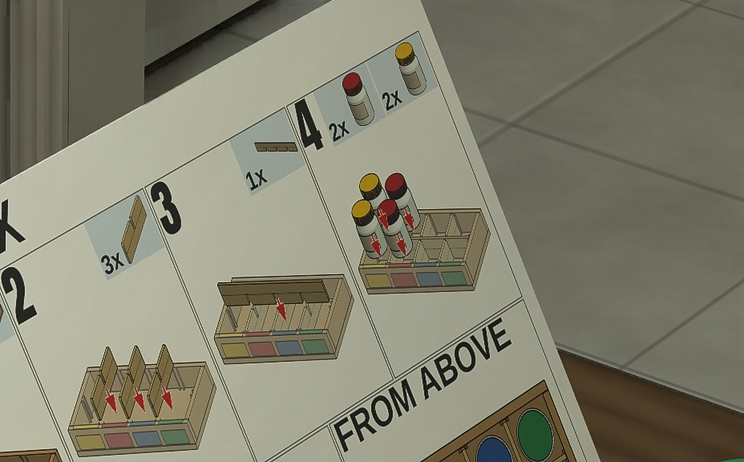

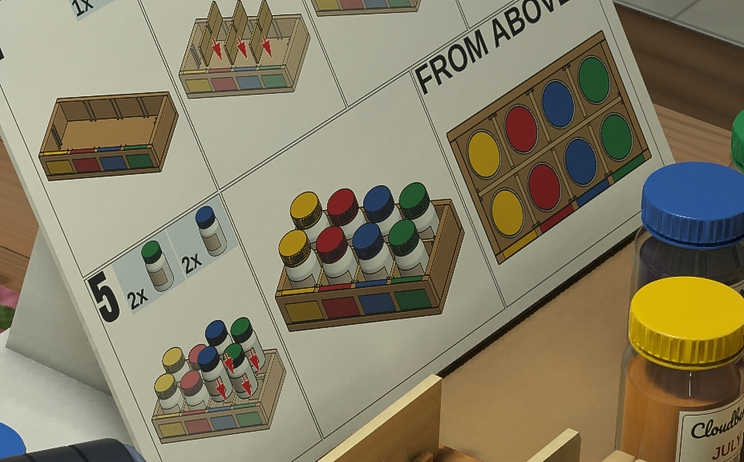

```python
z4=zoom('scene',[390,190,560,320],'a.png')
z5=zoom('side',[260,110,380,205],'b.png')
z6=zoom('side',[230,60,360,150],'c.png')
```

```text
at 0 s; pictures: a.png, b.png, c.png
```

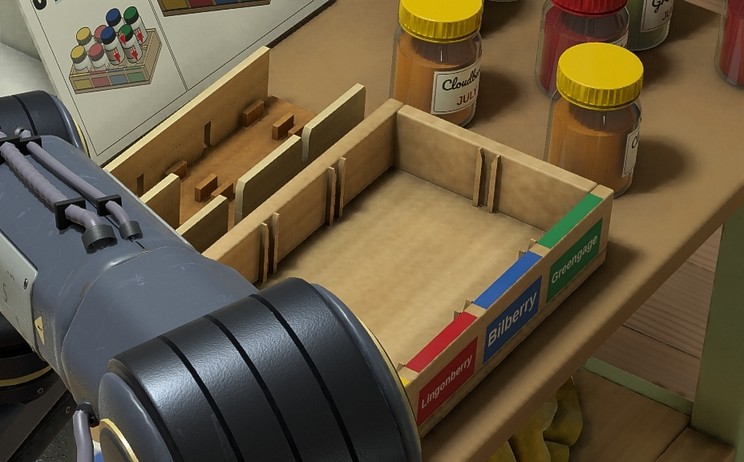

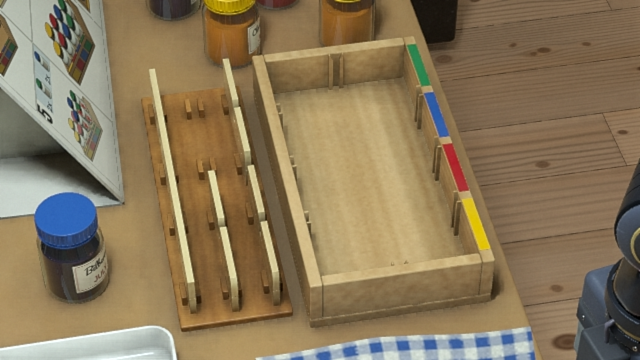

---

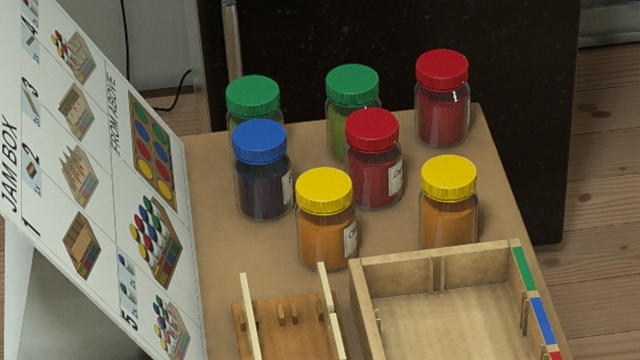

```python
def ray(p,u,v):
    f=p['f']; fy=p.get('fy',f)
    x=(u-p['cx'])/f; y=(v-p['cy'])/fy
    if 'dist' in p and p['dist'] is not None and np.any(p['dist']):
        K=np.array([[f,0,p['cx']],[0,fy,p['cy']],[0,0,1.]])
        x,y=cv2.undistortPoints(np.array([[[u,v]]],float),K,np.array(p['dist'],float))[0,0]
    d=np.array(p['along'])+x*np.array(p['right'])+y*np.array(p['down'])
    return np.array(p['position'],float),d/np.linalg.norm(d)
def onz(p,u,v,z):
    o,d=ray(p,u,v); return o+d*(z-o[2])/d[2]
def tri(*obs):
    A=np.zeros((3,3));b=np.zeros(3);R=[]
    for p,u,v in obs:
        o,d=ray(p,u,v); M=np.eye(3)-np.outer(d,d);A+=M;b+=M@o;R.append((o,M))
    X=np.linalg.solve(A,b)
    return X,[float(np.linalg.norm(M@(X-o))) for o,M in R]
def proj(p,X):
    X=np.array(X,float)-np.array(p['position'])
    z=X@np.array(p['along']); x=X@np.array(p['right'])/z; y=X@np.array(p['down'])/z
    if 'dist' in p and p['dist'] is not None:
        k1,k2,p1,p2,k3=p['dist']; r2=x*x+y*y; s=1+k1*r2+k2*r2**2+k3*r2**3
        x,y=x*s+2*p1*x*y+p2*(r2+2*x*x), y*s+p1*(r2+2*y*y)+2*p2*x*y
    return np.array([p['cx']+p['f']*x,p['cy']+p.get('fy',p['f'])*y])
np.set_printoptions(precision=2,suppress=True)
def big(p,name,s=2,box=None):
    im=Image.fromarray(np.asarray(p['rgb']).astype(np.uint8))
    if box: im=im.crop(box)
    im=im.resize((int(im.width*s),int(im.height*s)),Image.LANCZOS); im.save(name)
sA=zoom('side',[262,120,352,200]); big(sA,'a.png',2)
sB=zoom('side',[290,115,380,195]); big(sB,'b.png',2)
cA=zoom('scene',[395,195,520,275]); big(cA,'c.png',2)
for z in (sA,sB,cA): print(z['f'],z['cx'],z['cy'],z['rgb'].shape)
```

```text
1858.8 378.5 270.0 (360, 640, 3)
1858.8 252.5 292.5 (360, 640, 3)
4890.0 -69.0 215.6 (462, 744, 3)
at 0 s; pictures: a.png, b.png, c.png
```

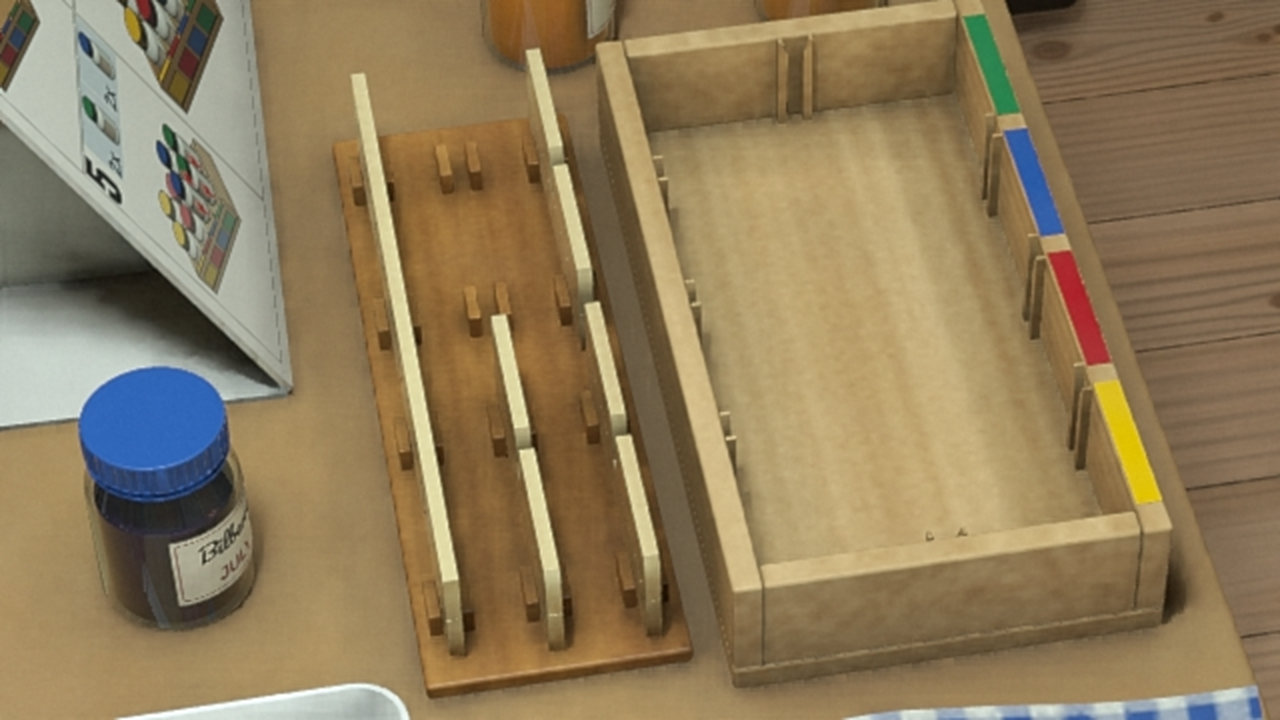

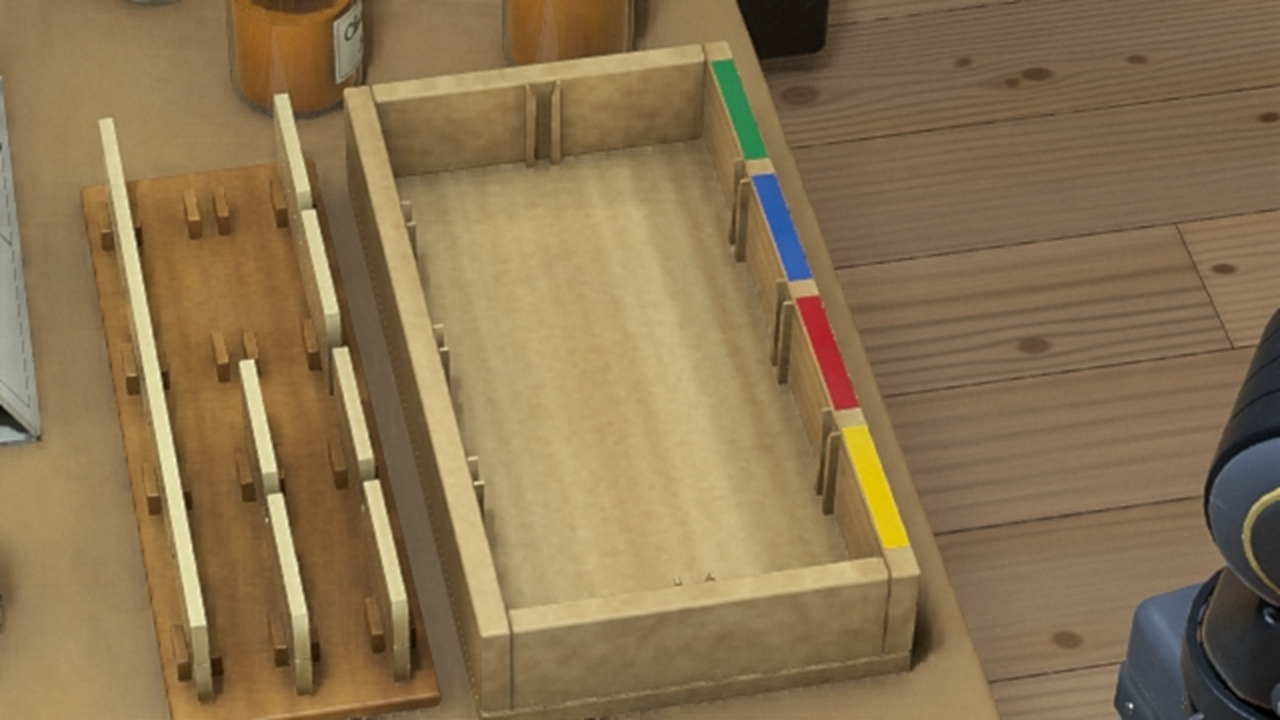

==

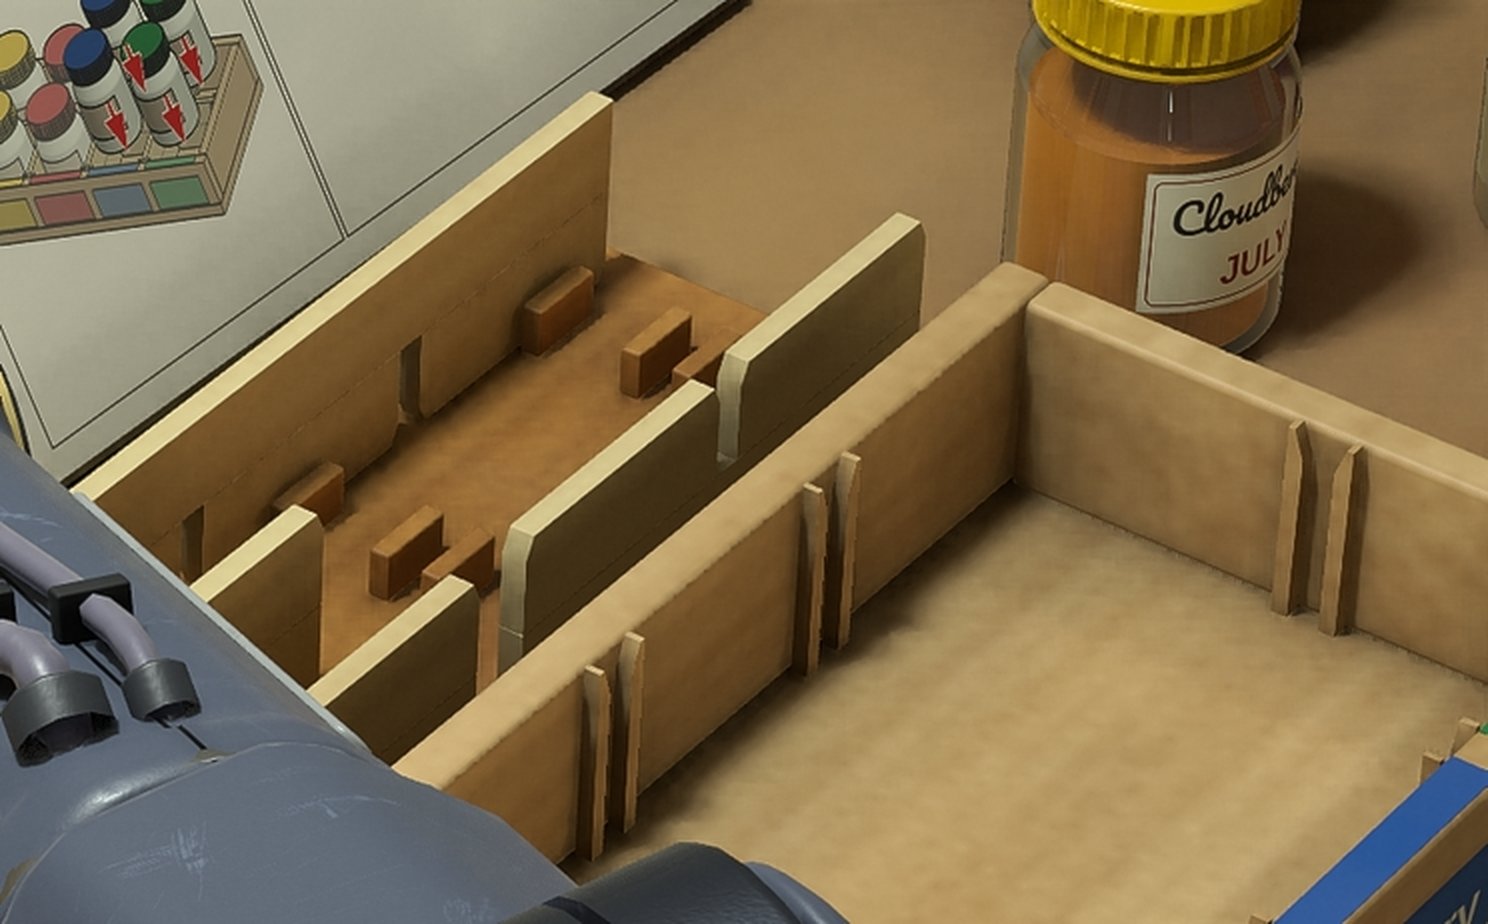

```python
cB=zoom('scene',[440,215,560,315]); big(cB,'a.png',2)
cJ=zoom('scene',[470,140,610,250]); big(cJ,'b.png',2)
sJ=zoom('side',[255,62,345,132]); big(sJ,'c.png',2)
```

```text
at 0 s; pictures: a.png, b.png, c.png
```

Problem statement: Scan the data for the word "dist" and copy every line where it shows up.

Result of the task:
    if 'dist' in p and p['dist'] is not None and np.any(p['dist']):
        x,y=cv2.undistortPoints(np.array([[[u,v]]],float),K,np.array(p['dist'],float))[0,0]
    if 'dist' in p and p['dist'] is not None:
        k1,k2,p1,p2,k3=p['dist']; r2=x*x+y*y; s=1+k1*r2+k2*r2**2+k3*r2**3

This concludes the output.